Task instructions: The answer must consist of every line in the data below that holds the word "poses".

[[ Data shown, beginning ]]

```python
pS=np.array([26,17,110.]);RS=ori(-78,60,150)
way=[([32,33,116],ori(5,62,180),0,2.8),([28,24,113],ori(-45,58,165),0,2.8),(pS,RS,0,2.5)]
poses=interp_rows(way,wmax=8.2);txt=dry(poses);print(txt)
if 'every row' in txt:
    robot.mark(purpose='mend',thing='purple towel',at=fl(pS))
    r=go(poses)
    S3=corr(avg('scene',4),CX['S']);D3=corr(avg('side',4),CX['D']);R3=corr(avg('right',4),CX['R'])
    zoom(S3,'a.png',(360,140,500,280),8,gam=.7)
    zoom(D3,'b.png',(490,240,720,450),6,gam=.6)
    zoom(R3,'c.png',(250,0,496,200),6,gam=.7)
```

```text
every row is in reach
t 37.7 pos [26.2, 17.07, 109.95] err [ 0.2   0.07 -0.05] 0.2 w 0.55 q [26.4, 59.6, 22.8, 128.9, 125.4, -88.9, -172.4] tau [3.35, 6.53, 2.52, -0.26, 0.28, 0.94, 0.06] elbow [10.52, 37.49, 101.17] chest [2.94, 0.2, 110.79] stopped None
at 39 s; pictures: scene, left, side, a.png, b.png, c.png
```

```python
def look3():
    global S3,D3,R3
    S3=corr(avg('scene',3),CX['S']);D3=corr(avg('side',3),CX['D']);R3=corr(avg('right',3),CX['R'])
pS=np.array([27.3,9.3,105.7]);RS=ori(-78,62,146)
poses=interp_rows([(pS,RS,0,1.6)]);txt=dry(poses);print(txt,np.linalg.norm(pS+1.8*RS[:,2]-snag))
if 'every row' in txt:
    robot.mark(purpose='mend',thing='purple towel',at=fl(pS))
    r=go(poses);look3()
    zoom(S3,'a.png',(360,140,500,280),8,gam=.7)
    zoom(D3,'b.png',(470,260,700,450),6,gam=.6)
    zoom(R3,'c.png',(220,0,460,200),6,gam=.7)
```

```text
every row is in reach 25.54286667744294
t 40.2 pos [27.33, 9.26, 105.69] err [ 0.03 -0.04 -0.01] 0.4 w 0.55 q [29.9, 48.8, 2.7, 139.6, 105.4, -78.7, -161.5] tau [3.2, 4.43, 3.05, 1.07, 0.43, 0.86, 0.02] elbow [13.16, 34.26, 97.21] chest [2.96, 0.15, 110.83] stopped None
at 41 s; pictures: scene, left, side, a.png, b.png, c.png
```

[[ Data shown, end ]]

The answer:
poses=interp_rows(way,wmax=8.2);txt=dry(poses);print(txt)
    r=go(poses)
poses=interp_rows([(pS,RS,0,1.6)]);txt=dry(poses);print(txt,np.linalg.norm(pS+1.8*RS[:,2]-snag))
    r=go(poses);look3()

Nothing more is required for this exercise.